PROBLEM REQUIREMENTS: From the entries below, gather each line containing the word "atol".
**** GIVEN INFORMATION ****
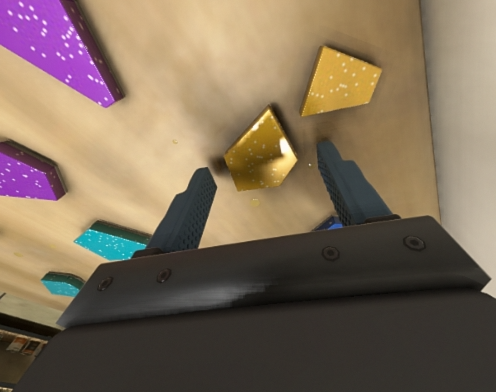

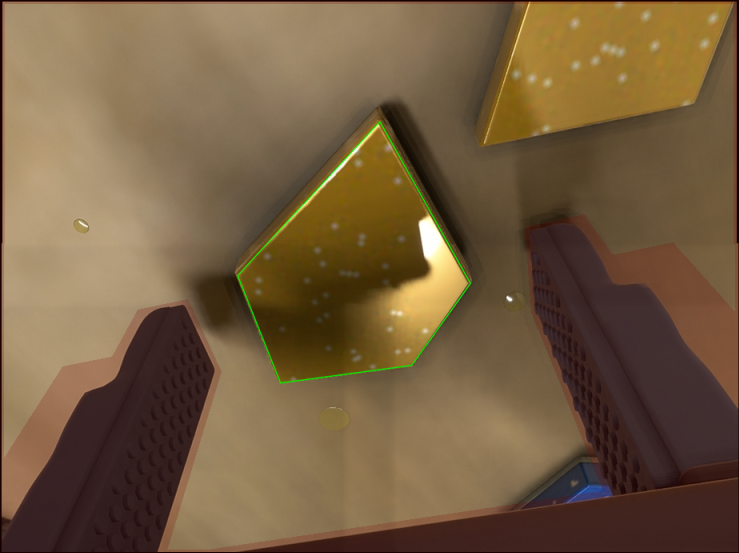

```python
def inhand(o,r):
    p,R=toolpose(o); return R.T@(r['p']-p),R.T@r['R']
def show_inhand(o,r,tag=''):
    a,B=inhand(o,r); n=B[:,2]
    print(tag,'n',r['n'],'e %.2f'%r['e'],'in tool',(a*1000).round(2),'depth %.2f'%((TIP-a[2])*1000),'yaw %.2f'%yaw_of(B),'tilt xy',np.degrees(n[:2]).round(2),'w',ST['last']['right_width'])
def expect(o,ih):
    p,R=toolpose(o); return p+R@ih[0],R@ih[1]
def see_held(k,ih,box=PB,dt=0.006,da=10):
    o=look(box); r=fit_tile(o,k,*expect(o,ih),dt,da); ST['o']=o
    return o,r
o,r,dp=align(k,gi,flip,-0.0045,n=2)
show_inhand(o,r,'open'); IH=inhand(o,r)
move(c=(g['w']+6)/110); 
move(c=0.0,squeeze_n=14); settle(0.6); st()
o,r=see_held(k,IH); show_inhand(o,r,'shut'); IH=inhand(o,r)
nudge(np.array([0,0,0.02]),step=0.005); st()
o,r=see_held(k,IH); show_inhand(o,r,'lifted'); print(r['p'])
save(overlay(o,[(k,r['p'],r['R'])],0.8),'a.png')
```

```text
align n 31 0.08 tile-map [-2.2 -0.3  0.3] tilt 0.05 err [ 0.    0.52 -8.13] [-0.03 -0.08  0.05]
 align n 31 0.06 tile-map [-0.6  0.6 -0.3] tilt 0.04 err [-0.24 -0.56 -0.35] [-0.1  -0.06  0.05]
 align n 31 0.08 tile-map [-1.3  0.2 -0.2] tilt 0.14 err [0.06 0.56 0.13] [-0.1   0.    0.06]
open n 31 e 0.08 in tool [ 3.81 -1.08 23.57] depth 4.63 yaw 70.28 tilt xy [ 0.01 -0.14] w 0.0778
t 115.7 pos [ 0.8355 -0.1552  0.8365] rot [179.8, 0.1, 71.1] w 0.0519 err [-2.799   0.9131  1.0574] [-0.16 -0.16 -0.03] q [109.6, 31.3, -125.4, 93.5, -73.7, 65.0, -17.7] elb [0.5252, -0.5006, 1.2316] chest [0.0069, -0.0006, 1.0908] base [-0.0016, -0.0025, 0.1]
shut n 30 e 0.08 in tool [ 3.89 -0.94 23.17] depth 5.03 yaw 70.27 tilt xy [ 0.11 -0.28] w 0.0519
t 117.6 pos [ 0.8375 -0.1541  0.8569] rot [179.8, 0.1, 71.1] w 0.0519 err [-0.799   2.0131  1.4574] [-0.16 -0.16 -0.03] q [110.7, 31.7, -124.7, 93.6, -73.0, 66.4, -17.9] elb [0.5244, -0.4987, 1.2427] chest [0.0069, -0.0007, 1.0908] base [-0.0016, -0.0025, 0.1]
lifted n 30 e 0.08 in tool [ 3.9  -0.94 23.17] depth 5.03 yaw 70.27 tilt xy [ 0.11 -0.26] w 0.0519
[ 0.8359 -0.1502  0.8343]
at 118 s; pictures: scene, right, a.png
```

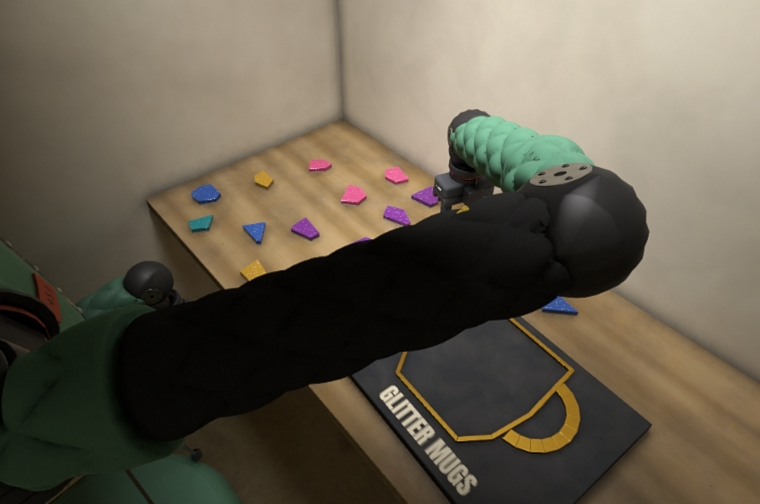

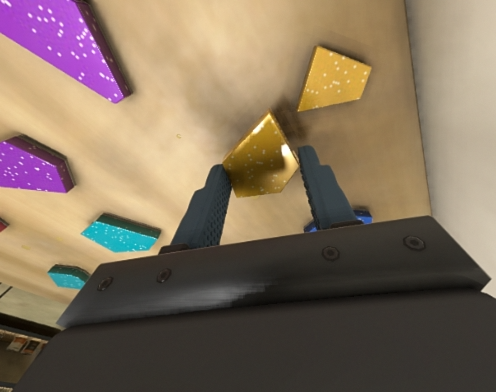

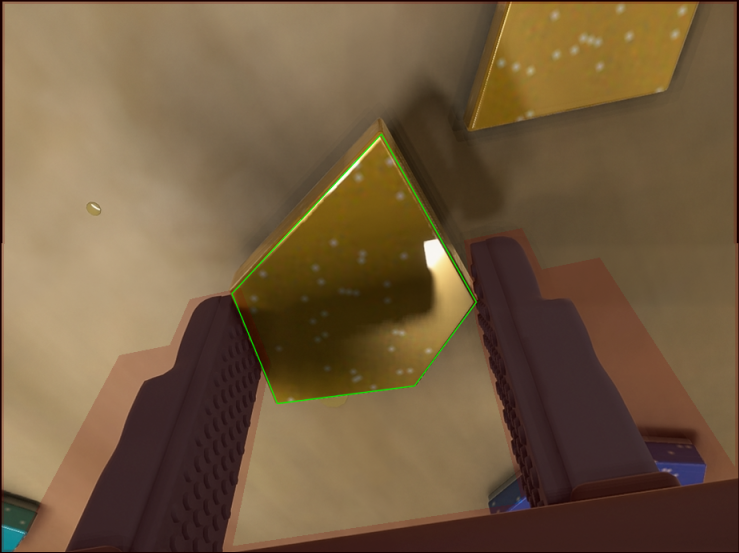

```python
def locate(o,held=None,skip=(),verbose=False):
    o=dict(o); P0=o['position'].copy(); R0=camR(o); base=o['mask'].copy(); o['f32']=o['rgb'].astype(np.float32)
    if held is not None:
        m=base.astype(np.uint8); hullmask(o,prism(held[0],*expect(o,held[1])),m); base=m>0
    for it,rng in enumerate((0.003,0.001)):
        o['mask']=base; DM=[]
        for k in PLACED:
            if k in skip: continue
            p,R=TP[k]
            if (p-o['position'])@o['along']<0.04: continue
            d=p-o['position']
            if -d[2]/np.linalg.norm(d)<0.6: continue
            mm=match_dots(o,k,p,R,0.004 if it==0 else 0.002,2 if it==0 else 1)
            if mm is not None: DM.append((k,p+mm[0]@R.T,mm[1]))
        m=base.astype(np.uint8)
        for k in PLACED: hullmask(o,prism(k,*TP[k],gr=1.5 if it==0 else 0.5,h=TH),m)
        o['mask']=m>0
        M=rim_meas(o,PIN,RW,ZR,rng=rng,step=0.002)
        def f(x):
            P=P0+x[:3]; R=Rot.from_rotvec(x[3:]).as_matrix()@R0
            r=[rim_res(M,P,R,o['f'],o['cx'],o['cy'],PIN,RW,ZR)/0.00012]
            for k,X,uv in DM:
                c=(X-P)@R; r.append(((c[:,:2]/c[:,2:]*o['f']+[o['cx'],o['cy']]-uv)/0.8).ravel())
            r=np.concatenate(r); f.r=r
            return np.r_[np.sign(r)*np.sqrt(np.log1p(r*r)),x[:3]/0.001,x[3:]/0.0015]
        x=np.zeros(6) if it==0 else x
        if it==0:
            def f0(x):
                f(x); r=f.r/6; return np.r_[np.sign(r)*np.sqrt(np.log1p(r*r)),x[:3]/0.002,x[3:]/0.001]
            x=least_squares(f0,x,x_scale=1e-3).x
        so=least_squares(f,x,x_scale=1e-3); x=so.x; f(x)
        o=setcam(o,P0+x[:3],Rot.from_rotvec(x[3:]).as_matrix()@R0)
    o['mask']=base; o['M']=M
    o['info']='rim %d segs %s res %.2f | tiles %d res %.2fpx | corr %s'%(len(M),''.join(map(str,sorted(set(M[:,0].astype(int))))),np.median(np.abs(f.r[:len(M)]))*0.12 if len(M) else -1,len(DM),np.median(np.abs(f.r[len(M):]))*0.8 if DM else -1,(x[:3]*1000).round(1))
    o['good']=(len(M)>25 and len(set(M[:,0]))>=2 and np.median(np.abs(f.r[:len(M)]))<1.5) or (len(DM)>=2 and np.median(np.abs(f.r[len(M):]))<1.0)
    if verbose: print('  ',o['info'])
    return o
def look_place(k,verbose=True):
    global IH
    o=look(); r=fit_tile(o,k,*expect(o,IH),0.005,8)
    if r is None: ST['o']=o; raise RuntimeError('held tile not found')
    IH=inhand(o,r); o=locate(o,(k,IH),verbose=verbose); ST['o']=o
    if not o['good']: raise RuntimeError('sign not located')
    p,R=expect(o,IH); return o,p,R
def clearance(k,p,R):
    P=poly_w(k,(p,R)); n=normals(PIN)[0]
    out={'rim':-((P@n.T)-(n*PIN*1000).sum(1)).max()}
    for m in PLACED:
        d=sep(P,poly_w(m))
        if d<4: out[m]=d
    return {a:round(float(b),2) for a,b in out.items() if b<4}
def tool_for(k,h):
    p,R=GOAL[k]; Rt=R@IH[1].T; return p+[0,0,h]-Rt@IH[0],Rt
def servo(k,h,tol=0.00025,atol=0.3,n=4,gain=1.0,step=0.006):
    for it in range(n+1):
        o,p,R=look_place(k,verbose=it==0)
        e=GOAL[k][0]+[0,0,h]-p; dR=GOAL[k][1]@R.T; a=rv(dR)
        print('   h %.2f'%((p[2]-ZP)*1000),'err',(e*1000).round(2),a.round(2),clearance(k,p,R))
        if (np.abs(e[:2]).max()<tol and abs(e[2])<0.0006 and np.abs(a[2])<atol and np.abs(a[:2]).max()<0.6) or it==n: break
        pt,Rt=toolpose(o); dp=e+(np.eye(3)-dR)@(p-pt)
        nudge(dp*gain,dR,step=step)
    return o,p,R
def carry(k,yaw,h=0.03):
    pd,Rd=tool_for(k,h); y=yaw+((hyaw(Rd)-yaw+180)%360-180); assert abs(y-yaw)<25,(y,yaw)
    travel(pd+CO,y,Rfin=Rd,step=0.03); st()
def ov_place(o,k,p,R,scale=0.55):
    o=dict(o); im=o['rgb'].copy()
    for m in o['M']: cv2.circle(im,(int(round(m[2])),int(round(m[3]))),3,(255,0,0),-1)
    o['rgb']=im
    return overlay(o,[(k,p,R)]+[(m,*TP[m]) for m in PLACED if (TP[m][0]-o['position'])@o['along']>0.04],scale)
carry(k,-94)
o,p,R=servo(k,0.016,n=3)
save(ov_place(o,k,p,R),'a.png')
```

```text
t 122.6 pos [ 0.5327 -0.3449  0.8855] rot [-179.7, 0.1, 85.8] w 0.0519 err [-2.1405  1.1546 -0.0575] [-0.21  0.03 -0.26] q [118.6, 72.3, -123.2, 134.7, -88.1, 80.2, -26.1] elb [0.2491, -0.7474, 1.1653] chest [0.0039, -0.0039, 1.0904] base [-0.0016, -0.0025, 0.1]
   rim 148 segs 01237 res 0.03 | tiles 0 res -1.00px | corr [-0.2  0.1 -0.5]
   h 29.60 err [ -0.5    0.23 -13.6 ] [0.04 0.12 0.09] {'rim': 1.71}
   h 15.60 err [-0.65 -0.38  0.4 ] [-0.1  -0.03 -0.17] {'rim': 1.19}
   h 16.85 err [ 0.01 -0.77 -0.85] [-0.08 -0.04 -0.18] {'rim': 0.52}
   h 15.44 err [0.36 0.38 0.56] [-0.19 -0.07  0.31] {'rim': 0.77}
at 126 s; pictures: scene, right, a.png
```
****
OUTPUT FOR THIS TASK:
def servo(k,h,tol=0.00025,atol=0.3,n=4,gain=1.0,step=0.006):
        if (np.abs(e[:2]).max()<tol and abs(e[2])<0.0006 and np.abs(a[2])<atol and np.abs(a[:2]).max()<0.6) or it==n: break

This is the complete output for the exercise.